I knew that the moment the expert shot whizzed past me and poked a hole dead center in Nate’s head.

“Had to be done.” He grows serious. “But next time, git out of the damn way. Y’all coulda been killed.”

Right again. I’m going to have to find a way to swallow my anger at the Draugar and start thinking before I act. I got lucky this time. The sharpshooting cowboy might not always be around to save me.

He offers his hand to me. “C’mon. Being all weepy and sad ain’t becoming for the Mighty Raven.”

His says the last part with a dramatic flourish that makes me smile. I take his hand and get back to my feet.

“He mentioned ‘the host’ again,” I say, wiping the moisture from my eyes. “I think it might be more than we thought. Heard anything about that from the conspiracy nuts?”

Talbot thinks on it and takes so long I think he might have taken offense to me saying “conspiracy nuts,” but then he shakes his head. “Can’t say that I have. Nothing of the sort.”
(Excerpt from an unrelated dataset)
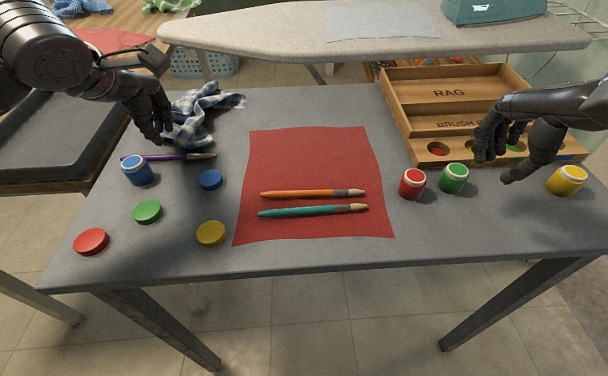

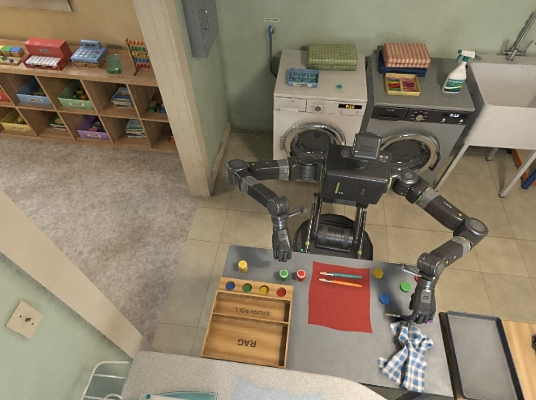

Feeling discouraged, I look at the deck and see that it’s covered in loose weapons and ammo. We didn’t lose everything, but a quick glance at the cabinet reveals that Nate managed to throw a good portion of our arsenal overboard before Helena confronted him.

I catch a glimpse of Jakob and Klein leading Helena inside the ship. She’s holding her side but looks okay otherwise. Before ducking through the door, she looks my way and gives a nod. In Greenlandic body language, it’s the kind of nod that says, “Well done,” “I respect you,” or “We’re friends,” but in this case, I think it’s all three.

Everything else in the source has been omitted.